3- Gerçekten mahcup olur samimiyetle özür diler. Öyle ya, kimin için neyin önemli olduğu bilinmez ve siz samimiyetini fark edersiniz. İğneyle sizinle ilgili bir sorun aramak yerine “Önemli bir süreç geçiriyor, bir de ben yormayayım” diye düşünür ve destek olur. Sizinle ilgili olumsuz bir durum olsa dahi doğru zamanı bekler, konuşmak için acınıza tuz basmaz. Dost, eş acı söylemez, acıyı bile tatlı söyler.
Hangi seçenek olursa olsun bir kere fark ettiğiniz bir şeyi bir daha görmezden gelemezsiniz. İlişkileriniz sizin iyi olduğunuz kadar karşı tarafın da iyi oluşuyla sürer.

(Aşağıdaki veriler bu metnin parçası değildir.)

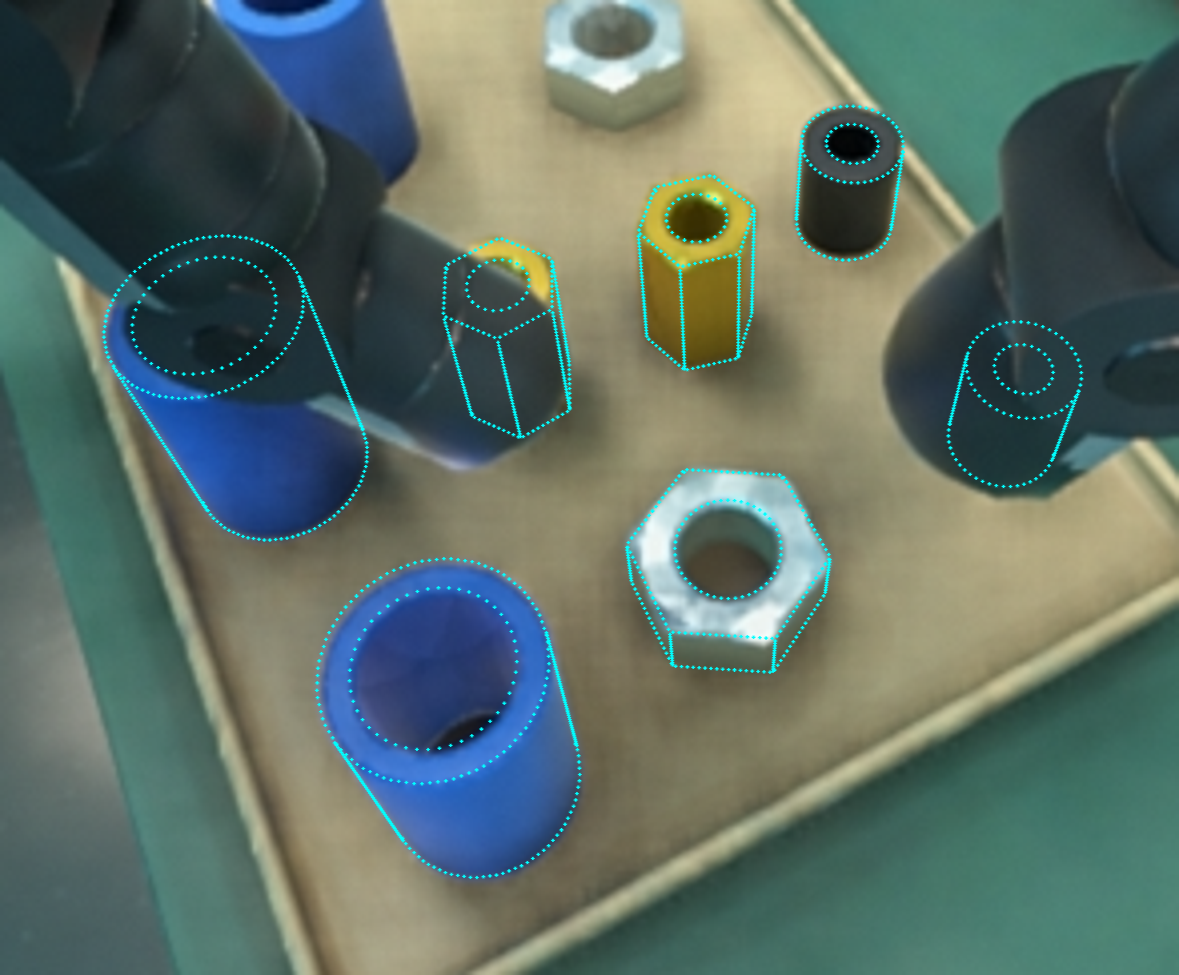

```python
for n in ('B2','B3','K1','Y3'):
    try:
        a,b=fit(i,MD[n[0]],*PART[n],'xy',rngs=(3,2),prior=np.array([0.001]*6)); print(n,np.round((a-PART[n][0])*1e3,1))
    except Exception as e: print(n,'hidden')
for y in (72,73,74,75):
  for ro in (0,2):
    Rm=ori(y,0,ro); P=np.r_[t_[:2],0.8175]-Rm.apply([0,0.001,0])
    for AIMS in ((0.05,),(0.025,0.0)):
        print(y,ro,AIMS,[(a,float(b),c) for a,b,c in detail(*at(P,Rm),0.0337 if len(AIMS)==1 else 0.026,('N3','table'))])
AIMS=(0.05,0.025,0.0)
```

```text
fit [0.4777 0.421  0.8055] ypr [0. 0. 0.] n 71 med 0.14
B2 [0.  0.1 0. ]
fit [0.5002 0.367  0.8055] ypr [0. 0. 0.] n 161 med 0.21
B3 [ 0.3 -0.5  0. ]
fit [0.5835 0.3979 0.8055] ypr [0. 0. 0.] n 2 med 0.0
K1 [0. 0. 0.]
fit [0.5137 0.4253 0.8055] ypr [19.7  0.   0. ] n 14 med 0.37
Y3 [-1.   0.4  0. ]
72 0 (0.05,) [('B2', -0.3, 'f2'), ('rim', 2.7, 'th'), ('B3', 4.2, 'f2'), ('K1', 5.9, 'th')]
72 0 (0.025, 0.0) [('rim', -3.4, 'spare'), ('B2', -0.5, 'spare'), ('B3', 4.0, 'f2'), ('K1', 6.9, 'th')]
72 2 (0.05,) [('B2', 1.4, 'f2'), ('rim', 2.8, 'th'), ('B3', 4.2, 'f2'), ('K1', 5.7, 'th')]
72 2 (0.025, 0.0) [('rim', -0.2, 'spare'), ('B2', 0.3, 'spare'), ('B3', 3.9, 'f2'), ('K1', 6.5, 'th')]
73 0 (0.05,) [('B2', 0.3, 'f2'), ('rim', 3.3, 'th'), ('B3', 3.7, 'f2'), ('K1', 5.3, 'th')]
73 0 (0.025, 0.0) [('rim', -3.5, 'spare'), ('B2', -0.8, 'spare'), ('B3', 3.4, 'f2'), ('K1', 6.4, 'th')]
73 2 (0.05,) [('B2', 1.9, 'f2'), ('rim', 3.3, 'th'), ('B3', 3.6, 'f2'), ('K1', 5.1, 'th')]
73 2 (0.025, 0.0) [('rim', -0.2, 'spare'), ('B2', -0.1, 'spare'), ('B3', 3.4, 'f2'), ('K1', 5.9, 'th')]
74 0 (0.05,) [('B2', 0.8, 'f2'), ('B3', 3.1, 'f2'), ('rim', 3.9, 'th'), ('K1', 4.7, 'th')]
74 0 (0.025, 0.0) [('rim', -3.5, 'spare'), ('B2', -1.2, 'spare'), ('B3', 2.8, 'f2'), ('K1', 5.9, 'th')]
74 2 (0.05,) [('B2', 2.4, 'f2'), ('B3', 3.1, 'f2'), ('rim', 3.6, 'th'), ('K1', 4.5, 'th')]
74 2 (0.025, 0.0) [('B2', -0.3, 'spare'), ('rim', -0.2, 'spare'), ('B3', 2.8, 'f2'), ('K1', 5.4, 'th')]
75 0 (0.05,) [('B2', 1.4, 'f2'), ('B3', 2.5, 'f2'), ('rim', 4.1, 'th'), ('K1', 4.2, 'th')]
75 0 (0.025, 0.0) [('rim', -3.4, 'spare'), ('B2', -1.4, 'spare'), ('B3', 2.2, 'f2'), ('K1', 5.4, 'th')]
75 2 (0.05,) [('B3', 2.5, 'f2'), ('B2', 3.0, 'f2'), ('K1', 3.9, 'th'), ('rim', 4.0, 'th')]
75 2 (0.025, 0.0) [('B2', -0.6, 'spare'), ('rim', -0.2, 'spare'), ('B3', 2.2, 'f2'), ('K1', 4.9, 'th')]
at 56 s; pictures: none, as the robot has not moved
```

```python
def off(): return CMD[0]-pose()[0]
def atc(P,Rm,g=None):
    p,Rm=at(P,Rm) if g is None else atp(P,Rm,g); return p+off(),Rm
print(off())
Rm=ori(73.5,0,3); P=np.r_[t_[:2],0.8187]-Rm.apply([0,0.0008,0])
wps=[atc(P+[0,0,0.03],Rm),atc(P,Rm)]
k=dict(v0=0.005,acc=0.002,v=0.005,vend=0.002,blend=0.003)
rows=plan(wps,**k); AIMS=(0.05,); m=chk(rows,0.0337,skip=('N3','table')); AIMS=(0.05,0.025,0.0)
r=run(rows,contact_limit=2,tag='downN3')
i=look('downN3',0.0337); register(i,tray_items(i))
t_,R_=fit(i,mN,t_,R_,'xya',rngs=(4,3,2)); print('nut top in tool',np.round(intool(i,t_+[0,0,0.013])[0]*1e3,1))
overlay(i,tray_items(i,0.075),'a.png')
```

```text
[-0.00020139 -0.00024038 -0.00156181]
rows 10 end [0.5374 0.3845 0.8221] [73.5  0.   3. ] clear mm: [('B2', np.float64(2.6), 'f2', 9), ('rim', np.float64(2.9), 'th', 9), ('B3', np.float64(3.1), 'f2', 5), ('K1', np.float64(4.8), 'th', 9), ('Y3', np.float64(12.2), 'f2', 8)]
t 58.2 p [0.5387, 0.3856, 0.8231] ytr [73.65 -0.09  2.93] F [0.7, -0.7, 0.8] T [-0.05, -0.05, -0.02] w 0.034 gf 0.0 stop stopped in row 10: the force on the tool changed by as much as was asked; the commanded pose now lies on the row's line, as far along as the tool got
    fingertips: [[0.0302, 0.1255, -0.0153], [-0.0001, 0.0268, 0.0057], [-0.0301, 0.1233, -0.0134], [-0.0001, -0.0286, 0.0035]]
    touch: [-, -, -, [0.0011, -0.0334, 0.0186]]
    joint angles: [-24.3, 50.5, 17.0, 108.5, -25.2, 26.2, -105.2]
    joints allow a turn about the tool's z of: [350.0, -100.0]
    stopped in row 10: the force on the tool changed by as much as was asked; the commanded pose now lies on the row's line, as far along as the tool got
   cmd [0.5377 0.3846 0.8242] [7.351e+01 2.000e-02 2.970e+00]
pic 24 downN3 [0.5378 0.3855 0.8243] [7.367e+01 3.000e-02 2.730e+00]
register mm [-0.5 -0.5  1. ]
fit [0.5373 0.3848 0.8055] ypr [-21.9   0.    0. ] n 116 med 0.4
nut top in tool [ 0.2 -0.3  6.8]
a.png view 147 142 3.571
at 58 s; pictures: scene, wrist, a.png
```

Her an yardımına koştuğunuz, telefon başında hazır şekilde beklediğiniz, yaşamınızda öncelik verdiğiniz kişiler kendi haklılık alanları için sizi yok sayıyorsa, sizin zor anlarınızda hem yanınızda olmayıp hem de bir yük de onlar bırakıyorsa “Benim iteklememle gidecek olan ilişkileri yürütmeye mecalim var mı?” diye durup düşünmeniz gerekir. Herkesle yakın olmanız gerekmez, bazı insanlar varken de yoktur, gülmek, eğlenmek için vardırlar, birlikte hoş zaman geçirebilirsiniz. Bu durum, onların yakınınız ya da kalbinizin diğer yarısı olduğu anlamına gelmez. Yaşamın uzun soluklu bir yolculuk olduğunu söylerim ya hep, bu yolculukta başa gelenlerle sınırlar belirlenir, ummazsanız küsmezsiniz. Bazen “Bu da bir deneyim oldu” diye düşünmek yerinde olur. Yepyeni bir öğretiyi kavramış oldunuz. Sizin için önemli olan konuları doğrudan kendiniz için, en işlevsel halde ve hayatınız için en doğru şekilde çözmek, sadece sizin sorumluluğunuzdadır. Gönül bu ya, bazen “Çözmeseydi de yanımda olsaydı” demek ister. O zaman da gündemlerinizi kiminle paylaşacağınızı seçmeniz, paylaşınca alacağınız tepkiyi ya da tepkisizliği göğüslemeniz gerekir. Bizler karşı tarafı değil, sadece kendimizi geliştirip değiştirebiliriz. Kişilerin bize karşı olan davranış ve tutumlarını belirleyemeyiz fakat üzerimizdeki tesirlerini değiştirmek koyacağımız sınırlarla elimizdedir.